I turned awkwardly, my arms still crossed tightly.  Connie had walked past her car.  She was steps behind me, her uniform shirt untucked.  I’d never seen Connie outside of work.  I wondered how she dressed on a normal day.  I wondered what she thought I wore outside of the store.
“I was thinking,” she said, “if you ever wanted to party some time.”
“What?”
“I know you’re always partying.  I meant with me, you know?  If you wanted to get drinks some night.”
“You’re seventeen.”
She stopped just in front of me, looking confused.
“But you’re old enough,” she said.  “You could buy for two, couldn’t you?”
“That’s not what I meant.”
“What did you mean?”
“I’m not sure,” I said.  “I’ve had a long day.  I need to go home.”
“Yeah, a long day.”
Connie opened her mouth and put her hands lightly on her cheeks.  She looked sad and alone.  I wanted desperately to do something.  I stood and held the stolen dinner.

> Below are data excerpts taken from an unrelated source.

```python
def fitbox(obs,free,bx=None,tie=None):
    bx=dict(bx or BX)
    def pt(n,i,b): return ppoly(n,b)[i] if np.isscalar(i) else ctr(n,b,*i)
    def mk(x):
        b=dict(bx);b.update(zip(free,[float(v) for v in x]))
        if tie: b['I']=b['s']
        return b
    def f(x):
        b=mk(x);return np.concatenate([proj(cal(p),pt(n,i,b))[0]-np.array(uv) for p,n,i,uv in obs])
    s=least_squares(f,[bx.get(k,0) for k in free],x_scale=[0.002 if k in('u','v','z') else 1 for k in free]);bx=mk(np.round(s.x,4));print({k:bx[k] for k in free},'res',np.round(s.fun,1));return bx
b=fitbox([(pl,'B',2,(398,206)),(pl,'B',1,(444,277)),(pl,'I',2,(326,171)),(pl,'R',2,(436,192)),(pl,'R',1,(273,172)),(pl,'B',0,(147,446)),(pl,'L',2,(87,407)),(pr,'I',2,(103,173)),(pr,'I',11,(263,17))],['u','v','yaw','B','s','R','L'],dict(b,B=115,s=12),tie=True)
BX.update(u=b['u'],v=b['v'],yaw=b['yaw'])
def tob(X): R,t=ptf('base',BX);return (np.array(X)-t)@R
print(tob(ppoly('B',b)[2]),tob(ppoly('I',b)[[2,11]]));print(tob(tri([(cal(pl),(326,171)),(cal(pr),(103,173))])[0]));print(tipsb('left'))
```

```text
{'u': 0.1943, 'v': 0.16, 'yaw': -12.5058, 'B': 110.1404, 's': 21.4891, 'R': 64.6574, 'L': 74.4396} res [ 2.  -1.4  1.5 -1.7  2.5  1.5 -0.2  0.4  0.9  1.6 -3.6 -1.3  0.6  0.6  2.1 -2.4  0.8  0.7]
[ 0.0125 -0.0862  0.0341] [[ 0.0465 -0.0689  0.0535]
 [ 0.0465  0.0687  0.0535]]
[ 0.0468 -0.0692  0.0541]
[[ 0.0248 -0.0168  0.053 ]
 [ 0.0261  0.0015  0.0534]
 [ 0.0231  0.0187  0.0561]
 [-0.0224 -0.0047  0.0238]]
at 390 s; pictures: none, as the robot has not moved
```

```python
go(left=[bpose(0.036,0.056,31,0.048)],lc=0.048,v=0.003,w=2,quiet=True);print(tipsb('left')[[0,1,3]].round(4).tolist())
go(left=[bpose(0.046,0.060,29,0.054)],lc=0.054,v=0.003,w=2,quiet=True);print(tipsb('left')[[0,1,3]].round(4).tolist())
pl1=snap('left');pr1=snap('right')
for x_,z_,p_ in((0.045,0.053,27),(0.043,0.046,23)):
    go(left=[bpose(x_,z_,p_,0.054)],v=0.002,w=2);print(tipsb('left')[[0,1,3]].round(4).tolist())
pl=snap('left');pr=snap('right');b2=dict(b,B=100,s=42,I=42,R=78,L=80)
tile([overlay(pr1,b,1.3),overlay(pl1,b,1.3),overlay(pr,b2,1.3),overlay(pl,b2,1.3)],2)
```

“Can I have a hug?” she asked.
“What?”
Connie stepped towards me and circled her arms around me.  My arms were pinned inside her embrace.  As she pressed against me the dinner dug into my stomach.  The cold was everything.
“Thanks,” she said.
“Thank you.”
She pulled back and I saw her big, smiling face.
“You looked like you needed that,” she said.
“Maybe.”
“Have a good night,” she said, taking her keys from her purse.  I watched her step into the streetlight and open her door.
I pulled the dinner from beneath my shirt.  With the cold gone, I could feel the lingering warmth of Connie’s hug.  I heard her car start as I stared at the box in my hands.  In the picture the steak was covered in dark sauce, the peas and carrots made sense in their roundness.
Standing alone in the parking lot I realized I was going to eat the dinner.  Eat it or throw it away—I ended up doing a combination of the two, picking at the Salibury steak and throwing out the vegetables.  Either way, I knew the dinner wouldn’t make it back into the store.  And for that moment it was enough.  In that moment I was okay because the dinner would never go back, even if I had to.